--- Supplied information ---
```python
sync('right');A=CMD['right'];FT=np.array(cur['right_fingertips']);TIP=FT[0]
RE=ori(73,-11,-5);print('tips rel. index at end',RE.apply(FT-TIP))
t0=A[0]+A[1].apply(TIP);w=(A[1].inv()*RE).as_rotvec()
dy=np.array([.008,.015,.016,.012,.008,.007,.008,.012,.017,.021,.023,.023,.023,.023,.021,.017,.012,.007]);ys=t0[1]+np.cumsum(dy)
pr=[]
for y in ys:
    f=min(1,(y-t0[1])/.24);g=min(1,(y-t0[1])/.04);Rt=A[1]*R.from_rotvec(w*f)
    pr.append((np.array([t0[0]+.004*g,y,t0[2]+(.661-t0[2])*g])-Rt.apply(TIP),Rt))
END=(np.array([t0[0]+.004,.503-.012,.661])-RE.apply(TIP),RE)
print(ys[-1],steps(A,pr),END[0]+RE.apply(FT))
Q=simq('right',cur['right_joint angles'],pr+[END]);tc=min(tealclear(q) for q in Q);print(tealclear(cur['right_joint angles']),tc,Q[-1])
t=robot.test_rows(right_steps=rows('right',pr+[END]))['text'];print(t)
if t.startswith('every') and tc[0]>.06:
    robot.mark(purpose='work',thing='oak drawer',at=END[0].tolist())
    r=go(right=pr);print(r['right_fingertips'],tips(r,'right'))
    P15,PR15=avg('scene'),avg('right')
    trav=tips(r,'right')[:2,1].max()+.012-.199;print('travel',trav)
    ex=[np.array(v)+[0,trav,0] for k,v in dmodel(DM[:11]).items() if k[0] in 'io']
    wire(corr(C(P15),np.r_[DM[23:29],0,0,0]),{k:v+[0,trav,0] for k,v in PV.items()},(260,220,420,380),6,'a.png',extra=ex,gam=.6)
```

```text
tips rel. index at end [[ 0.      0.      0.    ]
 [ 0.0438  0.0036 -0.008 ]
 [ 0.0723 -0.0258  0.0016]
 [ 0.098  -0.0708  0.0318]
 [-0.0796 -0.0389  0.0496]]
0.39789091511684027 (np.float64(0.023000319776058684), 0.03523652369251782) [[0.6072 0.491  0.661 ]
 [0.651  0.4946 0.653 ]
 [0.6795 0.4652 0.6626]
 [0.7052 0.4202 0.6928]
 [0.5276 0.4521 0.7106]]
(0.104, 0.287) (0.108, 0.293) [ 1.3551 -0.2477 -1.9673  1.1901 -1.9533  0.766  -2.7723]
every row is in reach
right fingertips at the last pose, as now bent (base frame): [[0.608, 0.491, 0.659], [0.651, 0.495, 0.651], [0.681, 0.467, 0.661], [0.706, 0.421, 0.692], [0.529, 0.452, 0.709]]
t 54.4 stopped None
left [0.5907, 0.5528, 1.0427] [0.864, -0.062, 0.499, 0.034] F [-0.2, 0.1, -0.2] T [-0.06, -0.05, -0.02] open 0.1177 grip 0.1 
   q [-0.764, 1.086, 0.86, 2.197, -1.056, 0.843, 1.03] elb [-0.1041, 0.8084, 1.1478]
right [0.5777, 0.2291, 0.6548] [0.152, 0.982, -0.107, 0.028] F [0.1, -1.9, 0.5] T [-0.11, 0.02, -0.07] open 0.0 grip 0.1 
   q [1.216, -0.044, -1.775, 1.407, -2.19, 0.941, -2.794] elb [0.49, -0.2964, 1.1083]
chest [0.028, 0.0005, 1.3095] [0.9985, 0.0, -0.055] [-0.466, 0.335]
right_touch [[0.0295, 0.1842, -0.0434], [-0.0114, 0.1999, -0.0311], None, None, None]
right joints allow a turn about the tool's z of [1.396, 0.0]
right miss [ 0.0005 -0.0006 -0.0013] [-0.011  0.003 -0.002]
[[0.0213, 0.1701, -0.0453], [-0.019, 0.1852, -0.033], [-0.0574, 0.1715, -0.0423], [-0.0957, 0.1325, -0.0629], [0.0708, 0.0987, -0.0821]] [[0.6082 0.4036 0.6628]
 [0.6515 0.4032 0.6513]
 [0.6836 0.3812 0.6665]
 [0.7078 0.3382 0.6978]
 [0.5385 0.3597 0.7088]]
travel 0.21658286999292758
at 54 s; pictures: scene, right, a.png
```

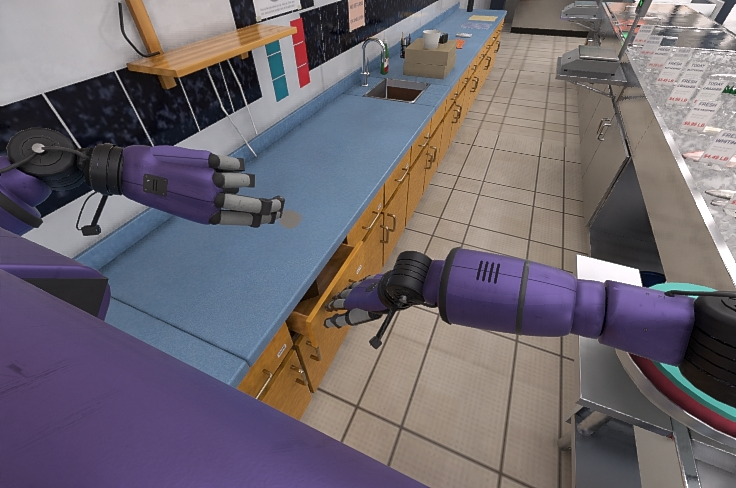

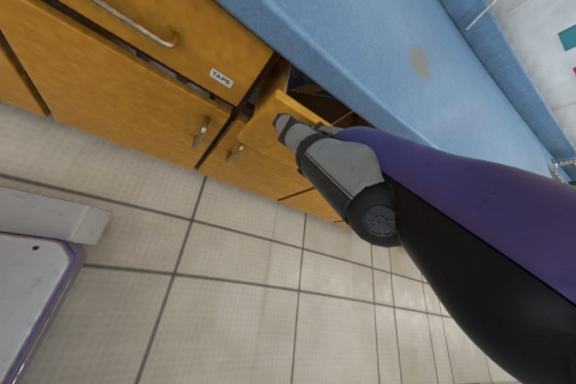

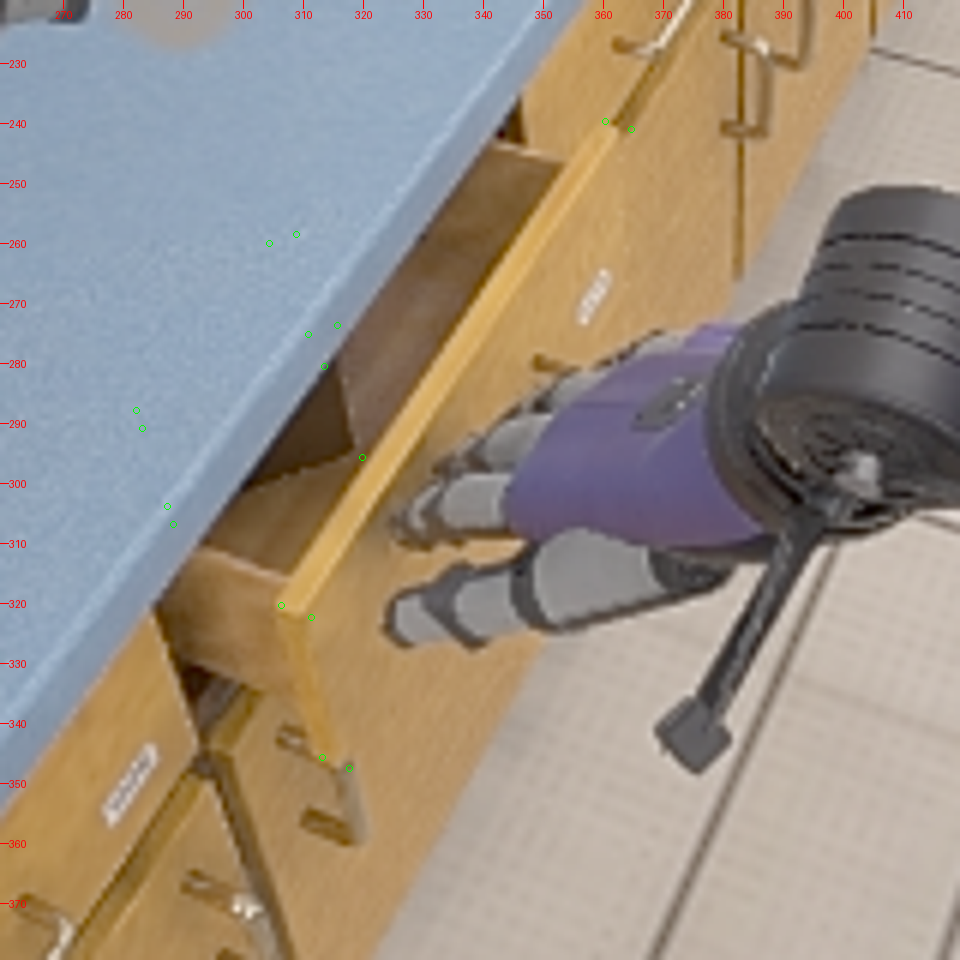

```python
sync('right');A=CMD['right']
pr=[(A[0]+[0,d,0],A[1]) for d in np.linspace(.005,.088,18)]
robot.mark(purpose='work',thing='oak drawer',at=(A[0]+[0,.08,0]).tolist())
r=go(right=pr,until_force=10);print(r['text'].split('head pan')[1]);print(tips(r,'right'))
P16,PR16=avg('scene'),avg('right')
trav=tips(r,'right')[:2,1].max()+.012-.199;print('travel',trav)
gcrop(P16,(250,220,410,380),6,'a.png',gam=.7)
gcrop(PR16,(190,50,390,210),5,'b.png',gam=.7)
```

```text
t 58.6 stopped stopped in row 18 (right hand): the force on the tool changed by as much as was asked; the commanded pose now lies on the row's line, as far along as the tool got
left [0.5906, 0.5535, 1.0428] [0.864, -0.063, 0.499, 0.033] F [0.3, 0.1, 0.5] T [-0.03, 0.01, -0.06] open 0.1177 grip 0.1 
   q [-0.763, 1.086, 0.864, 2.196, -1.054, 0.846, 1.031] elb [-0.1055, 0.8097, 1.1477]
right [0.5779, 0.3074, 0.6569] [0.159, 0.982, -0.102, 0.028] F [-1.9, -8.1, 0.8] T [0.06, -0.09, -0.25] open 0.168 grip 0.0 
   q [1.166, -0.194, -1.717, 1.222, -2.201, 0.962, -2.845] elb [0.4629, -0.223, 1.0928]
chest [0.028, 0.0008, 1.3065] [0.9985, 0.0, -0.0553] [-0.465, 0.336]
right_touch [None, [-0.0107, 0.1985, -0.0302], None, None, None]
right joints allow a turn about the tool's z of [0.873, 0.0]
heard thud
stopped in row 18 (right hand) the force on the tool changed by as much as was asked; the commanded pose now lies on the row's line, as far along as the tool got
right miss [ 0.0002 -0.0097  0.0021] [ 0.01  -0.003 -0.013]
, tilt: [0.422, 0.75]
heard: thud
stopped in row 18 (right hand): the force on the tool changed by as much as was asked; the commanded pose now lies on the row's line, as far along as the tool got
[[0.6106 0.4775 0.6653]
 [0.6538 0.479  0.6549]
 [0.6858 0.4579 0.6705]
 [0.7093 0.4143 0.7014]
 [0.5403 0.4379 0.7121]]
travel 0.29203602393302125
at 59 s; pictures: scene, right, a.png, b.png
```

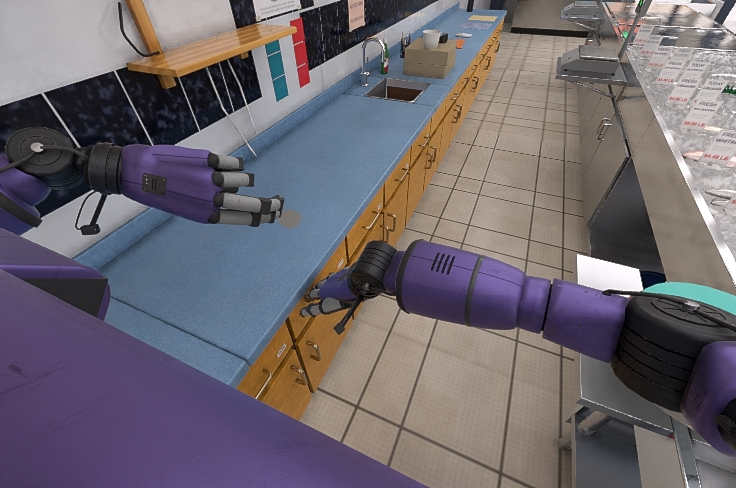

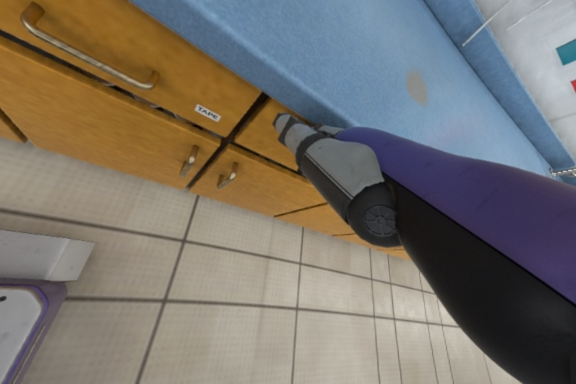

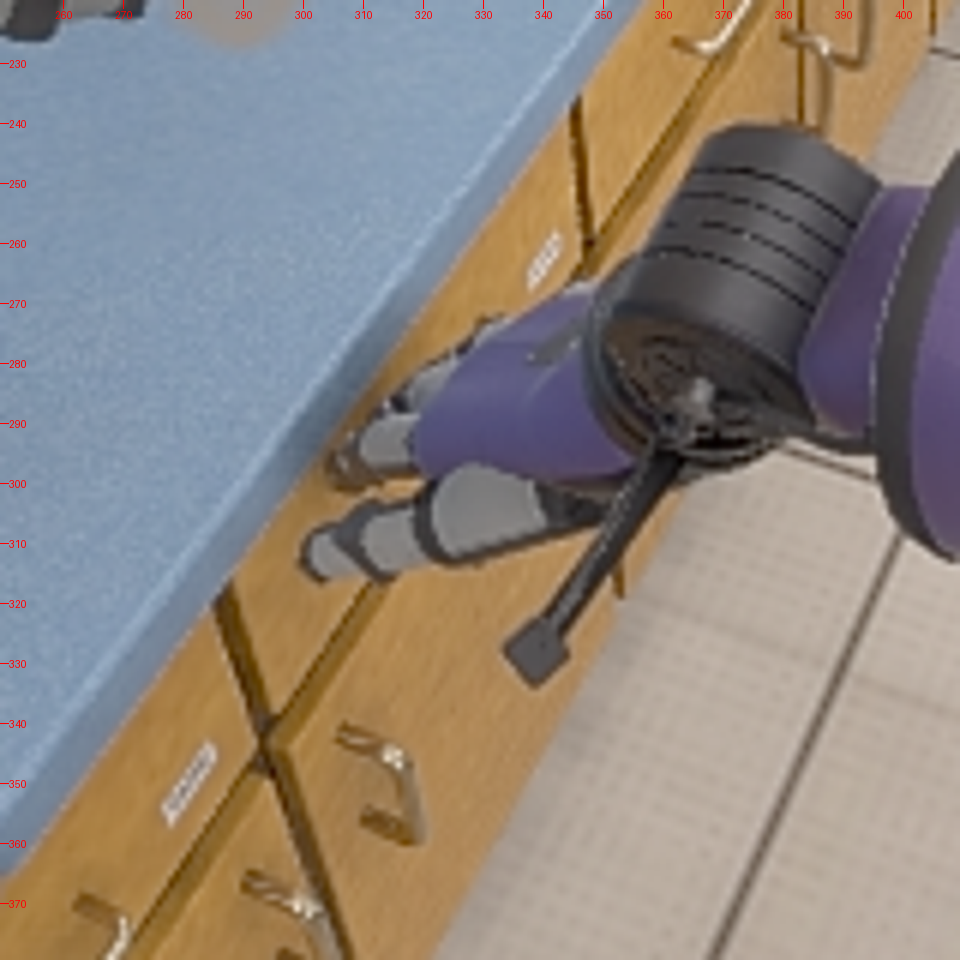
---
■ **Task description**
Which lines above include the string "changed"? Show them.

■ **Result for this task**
t 58.6 stopped stopped in row 18 (right hand): the force on the tool changed by as much as was asked; the commanded pose now lies on the row's line, as far along as the tool got
stopped in row 18 (right hand) the force on the tool changed by as much as was asked; the commanded pose now lies on the row's line, as far along as the tool got
stopped in row 18 (right hand): the force on the tool changed by as much as was asked; the commanded pose now lies on the row's line, as far along as the tool got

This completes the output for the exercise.